Those of us who are less angry may be so in part because we didn’t deliberately overextend ourselves and were clear about our limits, even if that meant foregoing something we’d long hoped for (e.g., having another child).
Anonymous
Anonymous wrote:
Anonymous wrote:
Anonymous wrote:
Anonymous wrote:
Anonymous wrote:
Anonymous wrote:It totally depends on your temperament and the temperament of your kids. If you are fine with chaos and not every kid getting to be in every activity (or you missing those activities) three is fine. If you have easy kids three is fine.

I have a low tolerance for chaos. I really wanted three though, so I'm a SAHM mom with a full time nanny and parents who live down the street. If we weren't able to have those things we probably would have stopped at one. I had to choose career or 3, because my DH works 70 hours a week and someone had to be home.

The way we look at it- it's hard but the reward comes in 30 years with a full thanksgiving or Christmas table. We want a big family to enjoy as we age and are putting in the work now.


DP who has three: I see the bolded reasoning a lot, and I think it’s completely illogical. First, you have to *get through* the time of having three kids: don’t make decisions based on a future that far down the road. Second, nothing is given. You have NO idea what the future holds, so don’t live for it.

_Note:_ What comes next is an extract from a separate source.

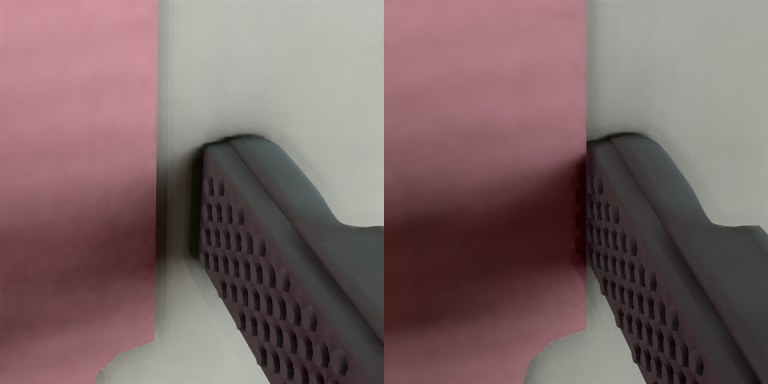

Finally, if you overextend yourself that much to raise the big family you always wanted, ignoring the reality of what it’s like to raise said family, there’s a decent chance you won’t have the kind of home life that makes adult kids want to spend that much time with their parents later on. Very few people can afford the resources of a SAH parent AND a full-time nanny AND grandparents down the street. That’s… not realistic for most.

We have three and love it and embrace the chaos and messiness that comes with raising three kids. I certainly hope we’ll all be close in 20+ years and for grandkids and all that, but I can’t fathom using such a long timeframe to drive this kind of decision. DH and I love having three kids *now* and look forward to *raising them*, not the time when they’ll be out of the house.


Wow you are reading a lot into my post that isn't there, and incredibly rude to boot. How is wanting my kids for Christmas or thanksgiving (not AND, OR, I'm realistic that they will have other things going on in their life) expecting my adult kids to spend a lot of time with me? I pity you that you don't think your kids will want to spend a holiday with you.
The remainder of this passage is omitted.